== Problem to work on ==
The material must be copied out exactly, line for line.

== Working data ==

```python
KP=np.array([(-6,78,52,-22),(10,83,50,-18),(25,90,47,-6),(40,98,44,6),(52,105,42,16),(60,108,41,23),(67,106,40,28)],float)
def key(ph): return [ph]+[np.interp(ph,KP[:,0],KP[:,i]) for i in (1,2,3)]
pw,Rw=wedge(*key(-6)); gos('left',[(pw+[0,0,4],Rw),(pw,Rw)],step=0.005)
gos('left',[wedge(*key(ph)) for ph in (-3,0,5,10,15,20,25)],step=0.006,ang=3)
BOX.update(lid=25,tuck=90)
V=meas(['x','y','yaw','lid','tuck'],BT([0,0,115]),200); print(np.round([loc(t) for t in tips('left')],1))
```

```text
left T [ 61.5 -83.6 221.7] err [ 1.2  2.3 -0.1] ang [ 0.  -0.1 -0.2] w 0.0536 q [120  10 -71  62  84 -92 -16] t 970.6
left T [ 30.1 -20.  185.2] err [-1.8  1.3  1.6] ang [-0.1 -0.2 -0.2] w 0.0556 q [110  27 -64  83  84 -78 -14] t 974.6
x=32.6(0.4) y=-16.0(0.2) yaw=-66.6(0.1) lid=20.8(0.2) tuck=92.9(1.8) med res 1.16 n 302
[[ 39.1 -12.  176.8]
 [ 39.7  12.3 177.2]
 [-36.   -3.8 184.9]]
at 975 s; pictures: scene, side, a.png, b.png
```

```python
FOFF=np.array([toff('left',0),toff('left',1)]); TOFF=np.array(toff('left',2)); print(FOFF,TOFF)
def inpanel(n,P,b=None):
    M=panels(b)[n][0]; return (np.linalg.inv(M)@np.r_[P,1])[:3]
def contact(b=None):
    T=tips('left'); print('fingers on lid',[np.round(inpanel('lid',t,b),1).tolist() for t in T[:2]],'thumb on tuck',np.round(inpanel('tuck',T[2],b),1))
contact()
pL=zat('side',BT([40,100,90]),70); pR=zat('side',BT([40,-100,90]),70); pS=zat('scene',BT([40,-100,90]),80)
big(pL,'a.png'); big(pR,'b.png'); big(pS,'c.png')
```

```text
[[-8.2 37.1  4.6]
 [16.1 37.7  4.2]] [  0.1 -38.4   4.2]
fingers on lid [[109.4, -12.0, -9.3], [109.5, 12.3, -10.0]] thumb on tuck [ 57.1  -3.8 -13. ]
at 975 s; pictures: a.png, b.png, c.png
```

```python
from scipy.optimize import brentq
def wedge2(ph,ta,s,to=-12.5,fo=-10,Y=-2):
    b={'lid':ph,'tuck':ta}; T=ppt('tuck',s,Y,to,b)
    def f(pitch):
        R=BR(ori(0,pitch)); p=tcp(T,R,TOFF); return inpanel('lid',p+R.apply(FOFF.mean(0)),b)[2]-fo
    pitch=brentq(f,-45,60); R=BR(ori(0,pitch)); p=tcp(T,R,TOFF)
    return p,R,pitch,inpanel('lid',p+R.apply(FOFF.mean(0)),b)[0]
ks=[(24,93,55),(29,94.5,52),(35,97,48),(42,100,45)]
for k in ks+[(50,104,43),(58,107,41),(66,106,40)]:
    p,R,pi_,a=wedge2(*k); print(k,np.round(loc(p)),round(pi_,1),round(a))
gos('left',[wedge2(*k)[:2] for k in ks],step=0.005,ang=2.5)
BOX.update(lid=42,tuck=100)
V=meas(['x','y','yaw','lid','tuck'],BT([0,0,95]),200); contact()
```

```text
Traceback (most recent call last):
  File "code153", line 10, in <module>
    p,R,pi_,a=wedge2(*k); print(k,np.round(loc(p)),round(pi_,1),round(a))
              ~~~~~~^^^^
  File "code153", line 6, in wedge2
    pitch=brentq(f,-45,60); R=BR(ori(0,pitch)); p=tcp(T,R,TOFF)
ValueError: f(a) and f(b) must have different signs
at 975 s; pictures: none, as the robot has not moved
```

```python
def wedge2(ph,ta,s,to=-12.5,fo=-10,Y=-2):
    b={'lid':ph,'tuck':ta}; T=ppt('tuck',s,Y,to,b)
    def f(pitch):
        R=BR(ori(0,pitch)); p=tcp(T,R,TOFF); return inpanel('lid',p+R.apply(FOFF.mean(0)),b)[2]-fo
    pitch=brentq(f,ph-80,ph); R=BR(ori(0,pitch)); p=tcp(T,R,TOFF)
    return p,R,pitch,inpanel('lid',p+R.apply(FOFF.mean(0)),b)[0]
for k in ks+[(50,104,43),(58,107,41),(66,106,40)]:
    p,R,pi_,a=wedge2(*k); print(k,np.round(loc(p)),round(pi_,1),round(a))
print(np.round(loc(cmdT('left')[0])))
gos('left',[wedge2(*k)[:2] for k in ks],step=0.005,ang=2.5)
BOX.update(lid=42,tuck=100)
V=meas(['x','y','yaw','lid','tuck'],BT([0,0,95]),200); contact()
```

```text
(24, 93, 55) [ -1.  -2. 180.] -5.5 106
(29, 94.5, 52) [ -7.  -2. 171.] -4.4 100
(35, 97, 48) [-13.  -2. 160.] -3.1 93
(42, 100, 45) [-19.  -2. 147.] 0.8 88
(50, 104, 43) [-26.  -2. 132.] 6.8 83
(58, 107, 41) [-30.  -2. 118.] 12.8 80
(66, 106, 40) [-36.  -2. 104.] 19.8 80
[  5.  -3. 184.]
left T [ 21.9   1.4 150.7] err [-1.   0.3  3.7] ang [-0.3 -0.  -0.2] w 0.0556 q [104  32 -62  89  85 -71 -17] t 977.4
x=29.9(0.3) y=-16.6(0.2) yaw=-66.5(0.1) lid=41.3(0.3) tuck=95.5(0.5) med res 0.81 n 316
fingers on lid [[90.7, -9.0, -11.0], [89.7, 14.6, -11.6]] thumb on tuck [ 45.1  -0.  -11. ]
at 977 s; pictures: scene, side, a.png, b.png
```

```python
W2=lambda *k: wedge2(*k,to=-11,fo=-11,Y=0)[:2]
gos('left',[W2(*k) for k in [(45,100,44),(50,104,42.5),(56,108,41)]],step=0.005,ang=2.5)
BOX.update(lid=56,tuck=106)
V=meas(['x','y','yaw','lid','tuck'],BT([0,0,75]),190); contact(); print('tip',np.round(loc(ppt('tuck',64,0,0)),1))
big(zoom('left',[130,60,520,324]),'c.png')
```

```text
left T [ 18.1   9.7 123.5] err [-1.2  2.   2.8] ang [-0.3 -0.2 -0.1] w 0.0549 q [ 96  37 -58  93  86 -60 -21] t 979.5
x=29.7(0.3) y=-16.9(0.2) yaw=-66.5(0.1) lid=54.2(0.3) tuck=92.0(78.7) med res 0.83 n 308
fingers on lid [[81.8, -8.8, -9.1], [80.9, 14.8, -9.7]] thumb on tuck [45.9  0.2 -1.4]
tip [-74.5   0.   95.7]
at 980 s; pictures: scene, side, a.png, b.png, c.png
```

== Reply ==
```python
KP=np.array([(-6,78,52,-22),(10,83,50,-18),(25,90,47,-6),(40,98,44,6),(52,105,42,16),(60,108,41,23),(67,106,40,28)],float)
def key(ph): return [ph]+[np.interp(ph,KP[:,0],KP[:,i]) for i in (1,2,3)]
pw,Rw=wedge(*key(-6)); gos('left',[(pw+[0,0,4],Rw),(pw,Rw)],step=0.005)
gos('left',[wedge(*key(ph)) for ph in (-3,0,5,10,15,20,25)],step=0.006,ang=3)
BOX.update(lid=25,tuck=90)
V=meas(['x','y','yaw','lid','tuck'],BT([0,0,115]),200); print(np.round([loc(t) for t in tips('left')],1))
```

```text
left T [ 61.5 -83.6 221.7] err [ 1.2  2.3 -0.1] ang [ 0.  -0.1 -0.2] w 0.0536 q [120  10 -71  62  84 -92 -16] t 970.6
left T [ 30.1 -20.  185.2] err [-1.8  1.3  1.6] ang [-0.1 -0.2 -0.2] w 0.0556 q [110  27 -64  83  84 -78 -14] t 974.6
x=32.6(0.4) y=-16.0(0.2) yaw=-66.6(0.1) lid=20.8(0.2) tuck=92.9(1.8) med res 1.16 n 302
[[ 39.1 -12.  176.8]
 [ 39.7  12.3 177.2]
 [-36.   -3.8 184.9]]
at 975 s; pictures: scene, side, a.png, b.png
```

```python
FOFF=np.array([toff('left',0),toff('left',1)]); TOFF=np.array(toff('left',2)); print(FOFF,TOFF)
def inpanel(n,P,b=None):
    M=panels(b)[n][0]; return (np.linalg.inv(M)@np.r_[P,1])[:3]
def contact(b=None):
    T=tips('left'); print('fingers on lid',[np.round(inpanel('lid',t,b),1).tolist() for t in T[:2]],'thumb on tuck',np.round(inpanel('tuck',T[2],b),1))
contact()
pL=zat('side',BT([40,100,90]),70); pR=zat('side',BT([40,-100,90]),70); pS=zat('scene',BT([40,-100,90]),80)
big(pL,'a.png'); big(pR,'b.png'); big(pS,'c.png')
```

```text
[[-8.2 37.1  4.6]
 [16.1 37.7  4.2]] [  0.1 -38.4   4.2]
fingers on lid [[109.4, -12.0, -9.3], [109.5, 12.3, -10.0]] thumb on tuck [ 57.1  -3.8 -13. ]
at 975 s; pictures: a.png, b.png, c.png
```

```python
from scipy.optimize import brentq
def wedge2(ph,ta,s,to=-12.5,fo=-10,Y=-2):
    b={'lid':ph,'tuck':ta}; T=ppt('tuck',s,Y,to,b)
    def f(pitch):
        R=BR(ori(0,pitch)); p=tcp(T,R,TOFF); return inpanel('lid',p+R.apply(FOFF.mean(0)),b)[2]-fo
    pitch=brentq(f,-45,60); R=BR(ori(0,pitch)); p=tcp(T,R,TOFF)
    return p,R,pitch,inpanel('lid',p+R.apply(FOFF.mean(0)),b)[0]
ks=[(24,93,55),(29,94.5,52),(35,97,48),(42,100,45)]
for k in ks+[(50,104,43),(58,107,41),(66,106,40)]:
    p,R,pi_,a=wedge2(*k); print(k,np.round(loc(p)),round(pi_,1),round(a))
gos('left',[wedge2(*k)[:2] for k in ks],step=0.005,ang=2.5)
BOX.update(lid=42,tuck=100)
V=meas(['x','y','yaw','lid','tuck'],BT([0,0,95]),200); contact()
```

```text
Traceback (most recent call last):
  File "code153", line 10, in <module>
    p,R,pi_,a=wedge2(*k); print(k,np.round(loc(p)),round(pi_,1),round(a))
              ~~~~~~^^^^
  File "code153", line 6, in wedge2
    pitch=brentq(f,-45,60); R=BR(ori(0,pitch)); p=tcp(T,R,TOFF)
ValueError: f(a) and f(b) must have different signs
at 975 s; pictures: none, as the robot has not moved
```

```python
def wedge2(ph,ta,s,to=-12.5,fo=-10,Y=-2):
    b={'lid':ph,'tuck':ta}; T=ppt('tuck',s,Y,to,b)
    def f(pitch):
        R=BR(ori(0,pitch)); p=tcp(T,R,TOFF); return inpanel('lid',p+R.apply(FOFF.mean(0)),b)[2]-fo
    pitch=brentq(f,ph-80,ph); R=BR(ori(0,pitch)); p=tcp(T,R,TOFF)
    return p,R,pitch,inpanel('lid',p+R.apply(FOFF.mean(0)),b)[0]
for k in ks+[(50,104,43),(58,107,41),(66,106,40)]:
    p,R,pi_,a=wedge2(*k); print(k,np.round(loc(p)),round(pi_,1),round(a))
print(np.round(loc(cmdT('left')[0])))
gos('left',[wedge2(*k)[:2] for k in ks],step=0.005,ang=2.5)
BOX.update(lid=42,tuck=100)
V=meas(['x','y','yaw','lid','tuck'],BT([0,0,95]),200); contact()
```

```text
(24, 93, 55) [ -1.  -2. 180.] -5.5 106
(29, 94.5, 52) [ -7.  -2. 171.] -4.4 100
(35, 97, 48) [-13.  -2. 160.] -3.1 93
(42, 100, 45) [-19.  -2. 147.] 0.8 88
(50, 104, 43) [-26.  -2. 132.] 6.8 83
(58, 107, 41) [-30.  -2. 118.] 12.8 80
(66, 106, 40) [-36.  -2. 104.] 19.8 80
[  5.  -3. 184.]
left T [ 21.9   1.4 150.7] err [-1.   0.3  3.7] ang [-0.3 -0.  -0.2] w 0.0556 q [104  32 -62  89  85 -71 -17] t 977.4
x=29.9(0.3) y=-16.6(0.2) yaw=-66.5(0.1) lid=41.3(0.3) tuck=95.5(0.5) med res 0.81 n 316
fingers on lid [[90.7, -9.0, -11.0], [89.7, 14.6, -11.6]] thumb on tuck [ 45.1  -0.  -11. ]
at 977 s; pictures: scene, side, a.png, b.png
```

```python
W2=lambda *k: wedge2(*k,to=-11,fo=-11,Y=0)[:2]
gos('left',[W2(*k) for k in [(45,100,44),(50,104,42.5),(56,108,41)]],step=0.005,ang=2.5)
BOX.update(lid=56,tuck=106)
V=meas(['x','y','yaw','lid','tuck'],BT([0,0,75]),190); contact(); print('tip',np.round(loc(ppt('tuck',64,0,0)),1))
big(zoom('left',[130,60,520,324]),'c.png')
```

```text
left T [ 18.1   9.7 123.5] err [-1.2  2.   2.8] ang [-0.3 -0.2 -0.1] w 0.0549 q [ 96  37 -58  93  86 -60 -21] t 979.5
x=29.7(0.3) y=-16.9(0.2) yaw=-66.5(0.1) lid=54.2(0.3) tuck=92.0(78.7) med res 0.83 n 308
fingers on lid [[81.8, -8.8, -9.1], [80.9, 14.8, -9.7]] thumb on tuck [45.9  0.2 -1.4]
tip [-74.5   0.   95.7]
at 980 s; pictures: scene, side, a.png, b.png, c.png
```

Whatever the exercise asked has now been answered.